中でも全編を通して、暗闇に浮かび上がる物体の描写がものすごく、例えば闇に舞う桜の花びらや、地下室に灯される何百という蝋燭の明かりが、目に煌々として、とても眩しく感じられるほどでした。
またその地下室に連れて行かれた男が、死神に、「ここから出たければ、俺の作ったゲームに参加しろ!」と言われる場面など、長男ルーカスのデスゲームに参加させられ、蝋燭の炎を消さずにケーキに移せと言われる、「実験場」のシーンそっくりで、大変な緊張感があり、最高にスリリングでした。
怪談話なら「稲川淳二」、小説なら「スティーブン・キング」、アニメなら「笑うセールスマン」が好きな方にオススメです。
以上、一番手は「太鼓持ち」が出てくるお話で、「今日は純米大吟醸会だそうですが、私はとりあえずビールな感じでご覧下さい」と謙遜されている演者さんが、素人の鍼灸師に針を刺されるという、何とも痛そうな話を演じたのち、二番手は完全に目の焦点の合っていない表情で、死体を探して歩くという「スタンドバイミー」も真っ青なギャグホラーもので、三番手は、古典文学から言葉を引用して笑いを取るという教養の高い作風で、ジュリア・ロバーツが演じてるじゃないかというような、ラブロマンスものでした。

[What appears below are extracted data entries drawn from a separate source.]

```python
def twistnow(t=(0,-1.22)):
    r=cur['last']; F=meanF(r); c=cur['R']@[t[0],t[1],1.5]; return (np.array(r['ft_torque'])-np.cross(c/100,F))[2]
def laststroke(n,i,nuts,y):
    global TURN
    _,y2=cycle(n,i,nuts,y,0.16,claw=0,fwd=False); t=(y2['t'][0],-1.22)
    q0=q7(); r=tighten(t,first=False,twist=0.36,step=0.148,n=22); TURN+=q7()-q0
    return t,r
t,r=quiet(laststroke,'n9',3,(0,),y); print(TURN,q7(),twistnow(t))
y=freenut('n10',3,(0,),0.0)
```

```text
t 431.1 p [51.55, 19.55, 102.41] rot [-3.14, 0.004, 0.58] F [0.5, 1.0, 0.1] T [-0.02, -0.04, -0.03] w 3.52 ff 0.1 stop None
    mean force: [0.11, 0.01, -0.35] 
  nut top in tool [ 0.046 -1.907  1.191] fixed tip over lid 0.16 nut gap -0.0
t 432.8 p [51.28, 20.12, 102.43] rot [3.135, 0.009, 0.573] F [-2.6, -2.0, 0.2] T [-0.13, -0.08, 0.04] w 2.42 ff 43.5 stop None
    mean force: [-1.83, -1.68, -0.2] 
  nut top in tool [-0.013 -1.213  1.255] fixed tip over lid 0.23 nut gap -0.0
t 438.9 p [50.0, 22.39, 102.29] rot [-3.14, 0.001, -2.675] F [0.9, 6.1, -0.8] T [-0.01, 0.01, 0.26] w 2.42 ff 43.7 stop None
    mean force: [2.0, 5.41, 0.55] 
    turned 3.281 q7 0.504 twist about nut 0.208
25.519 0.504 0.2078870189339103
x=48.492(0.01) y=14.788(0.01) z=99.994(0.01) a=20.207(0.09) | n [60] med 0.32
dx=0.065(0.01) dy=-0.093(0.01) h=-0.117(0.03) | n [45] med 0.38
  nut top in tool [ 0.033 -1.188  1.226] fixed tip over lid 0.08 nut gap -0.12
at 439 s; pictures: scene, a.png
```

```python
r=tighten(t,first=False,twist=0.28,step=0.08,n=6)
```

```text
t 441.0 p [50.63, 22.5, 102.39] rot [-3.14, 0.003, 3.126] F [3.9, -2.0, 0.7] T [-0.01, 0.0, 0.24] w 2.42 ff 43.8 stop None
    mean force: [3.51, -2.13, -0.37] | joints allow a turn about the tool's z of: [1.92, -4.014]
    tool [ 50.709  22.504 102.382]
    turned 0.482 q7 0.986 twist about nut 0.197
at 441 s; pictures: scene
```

そして最後が、純度の高い怪談話で、「エルム街の悪夢」のフレディみたいな化物に苦しめられるという、アメリカン・ホラーのIMAX作品でした。
今回の番組で特徴的だったのは、最初に出てきた「太鼓持ち」が、それぞれの方の作品全部に出てきて、「さっきの幇間、ここでまた登場だよ~」と、みなさんがアドリブでリレーを繋いで行くところで、メタ的で大変面白かったです。
全体を通しての感想は、ハリウッド大作ではない単館系映画を見ているような感じで、派手な演出のものに疲れている方にこそ、是非ともご覧いただきたい、上質なコメディー作品と言った感じでした。
どうもありがとうございました。